I have a burden that I live with.
Too much passion.
Too much love.
Too much happiness.
Too much excitement.
Too much anger.
Too much drive.
Too much sadness.
I can be a person of too much. When I cry, it’s hard. When I laugh, my laughter can be heard for miles. When I dance and sing, the neighborhood can hear me. It is a burden. But it is also my driving force in everything in life. It’s what makes me go hard when I need to. It’s what makes me the person I am.
So, I guess you can say I am the Queen of Balance in every aspect of living except for this? This is my personality. And it’s not always easy to restrain. But I think it’s okay, because this fierceness can also be defined as passion.
Our household growing up was a working-class household. Both my parents worked hard to build a life here in Canada and build a family. There was a lot of hard work and there was a lot of passion. Passion everywhere. Passionate about earning money. Saving money. Paying off the house.
When we were upset, it showed. When we were happy, tears of happiness would stream down our faces. Same with when we were sad. At weddings, we would dance and sing our hearts out. Such fierce passion for life. For living. For working. For everything.
We FEEL all the FEELS and nothing is tampered. We are at one with our feelings. This is how I grew up. Deal with the feelings and resolve it. This is where my passion comes from. It’s within me. However, showing vulnerability is not.

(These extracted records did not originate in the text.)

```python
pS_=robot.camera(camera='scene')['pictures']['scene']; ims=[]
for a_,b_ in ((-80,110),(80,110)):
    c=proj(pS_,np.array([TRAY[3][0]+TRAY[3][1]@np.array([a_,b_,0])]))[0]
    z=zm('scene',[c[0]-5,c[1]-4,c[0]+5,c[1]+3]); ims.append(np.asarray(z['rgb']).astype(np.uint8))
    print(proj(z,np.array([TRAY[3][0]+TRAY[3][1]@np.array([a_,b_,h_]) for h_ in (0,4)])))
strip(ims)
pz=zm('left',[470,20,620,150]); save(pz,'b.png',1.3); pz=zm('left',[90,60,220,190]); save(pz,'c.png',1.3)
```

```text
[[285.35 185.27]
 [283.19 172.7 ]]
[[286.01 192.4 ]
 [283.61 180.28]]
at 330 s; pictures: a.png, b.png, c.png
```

It’s an interesting dichotomy because on the other side of that spectrum I was taught to be polite, not to shame the family…I was a “good girl”. I guess this is where the showing a brave, strong, balanced front comes in. It’s that public face and persona we actually all have.
So here I was with all this passion, and sometimes I wasn’t able to release it. Sometimes I had to restrain it…but don’t we all at times? We can’t all run around saying whatever the heck we want all the time now can we? No…that then would be considered really unbalanced now wouldn’t it?

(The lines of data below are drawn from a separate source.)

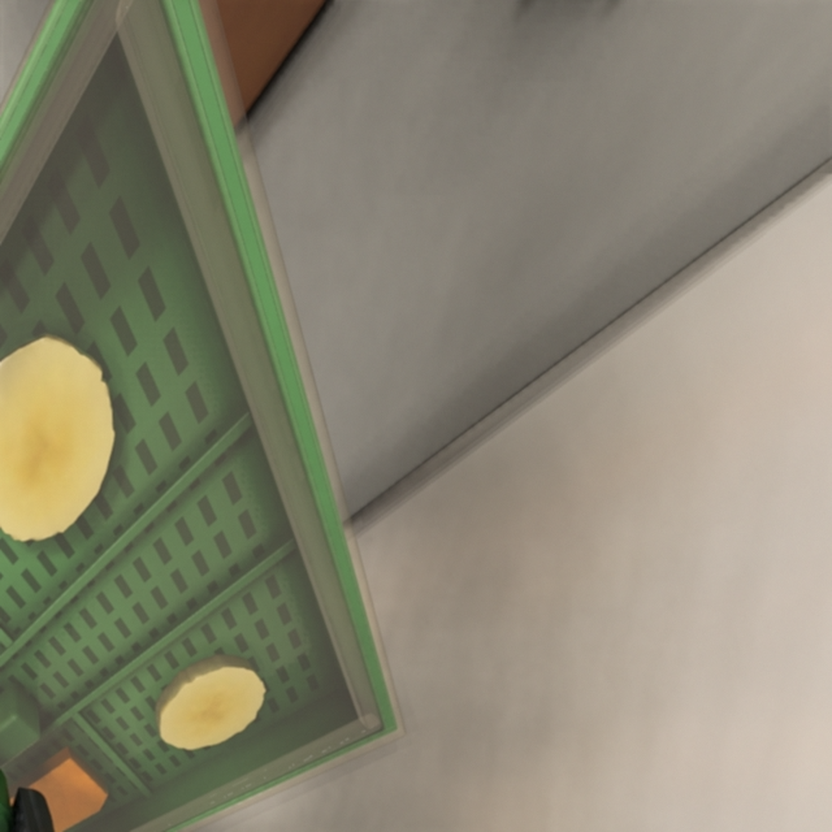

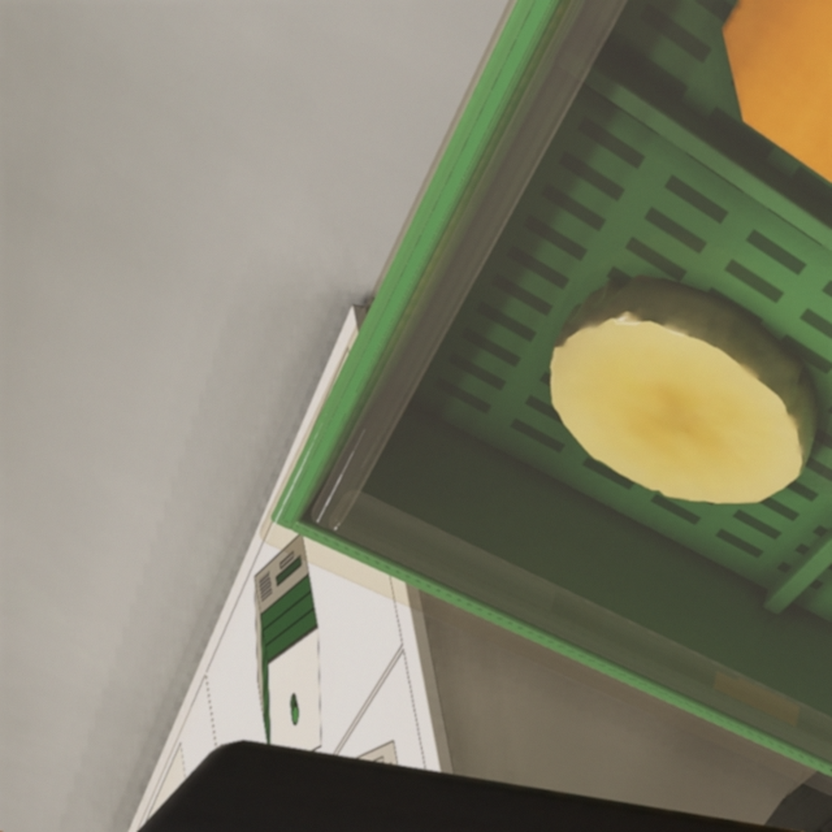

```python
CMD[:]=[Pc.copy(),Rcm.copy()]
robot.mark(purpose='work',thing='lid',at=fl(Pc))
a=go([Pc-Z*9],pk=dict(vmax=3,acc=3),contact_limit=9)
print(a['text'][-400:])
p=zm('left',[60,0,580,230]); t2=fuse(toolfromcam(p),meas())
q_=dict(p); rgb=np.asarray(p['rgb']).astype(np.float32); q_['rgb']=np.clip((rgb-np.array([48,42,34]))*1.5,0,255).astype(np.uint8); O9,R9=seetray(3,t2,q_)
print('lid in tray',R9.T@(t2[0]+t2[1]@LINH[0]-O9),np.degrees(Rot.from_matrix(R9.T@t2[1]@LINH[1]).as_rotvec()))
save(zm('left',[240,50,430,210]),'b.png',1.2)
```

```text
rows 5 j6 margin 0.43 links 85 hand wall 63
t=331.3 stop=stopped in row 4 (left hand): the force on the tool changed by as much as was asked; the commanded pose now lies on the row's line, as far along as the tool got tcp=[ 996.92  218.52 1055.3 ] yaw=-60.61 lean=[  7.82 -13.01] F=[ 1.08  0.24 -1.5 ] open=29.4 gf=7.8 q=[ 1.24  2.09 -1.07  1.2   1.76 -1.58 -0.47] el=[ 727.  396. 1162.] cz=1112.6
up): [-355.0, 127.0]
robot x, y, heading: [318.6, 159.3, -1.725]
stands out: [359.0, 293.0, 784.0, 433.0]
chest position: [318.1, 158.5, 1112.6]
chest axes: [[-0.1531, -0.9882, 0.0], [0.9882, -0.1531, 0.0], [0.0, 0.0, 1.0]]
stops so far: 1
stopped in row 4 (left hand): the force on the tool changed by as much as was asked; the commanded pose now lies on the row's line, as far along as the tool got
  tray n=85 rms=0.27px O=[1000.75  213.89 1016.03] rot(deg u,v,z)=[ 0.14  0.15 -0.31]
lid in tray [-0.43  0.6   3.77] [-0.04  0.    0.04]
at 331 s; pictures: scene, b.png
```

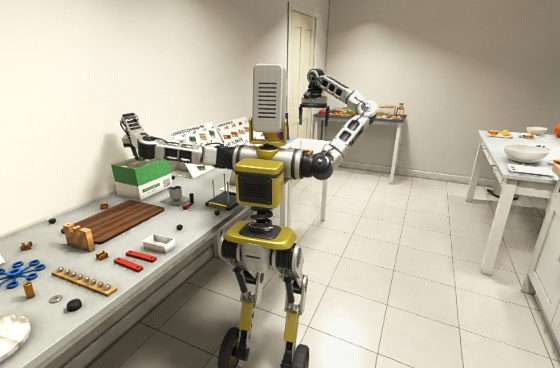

But isn’t this the way life is? That balance of yin and yang. That part of knowing when to release that beast and when to cage it up. I think so. Just some of us have a little more zest or passion is all. Some of us keep things inside more. Some of us say too much.
I am living more out loud now than ever before. If I feel like swearing, I do. When I want to dance and blare that music, I do. This is 50. And guess what? This is my new balance. This is all part of my growth and my learning. And what I have learned is that living out loud is so much better. I have had great teachers in my life. My family – loud and proud people. My husband, while far from loud, always says it like it is. My kids – honesty is the best policy. Be real. Feel real. Be present.
I am so uninterested in fakeness now that I immediately turn off when I can feel that phoniness in someone. I turn cold and shut down. I can’t hide it.
So? What does this all mean? It means feel your flow. It means maybe you don’t always have to hide beneath that persona. Maybe you don’t always have to be that “good girl”. Maybe you can show your cards a bit and show that vulnerability. Be true to who you are. Be real.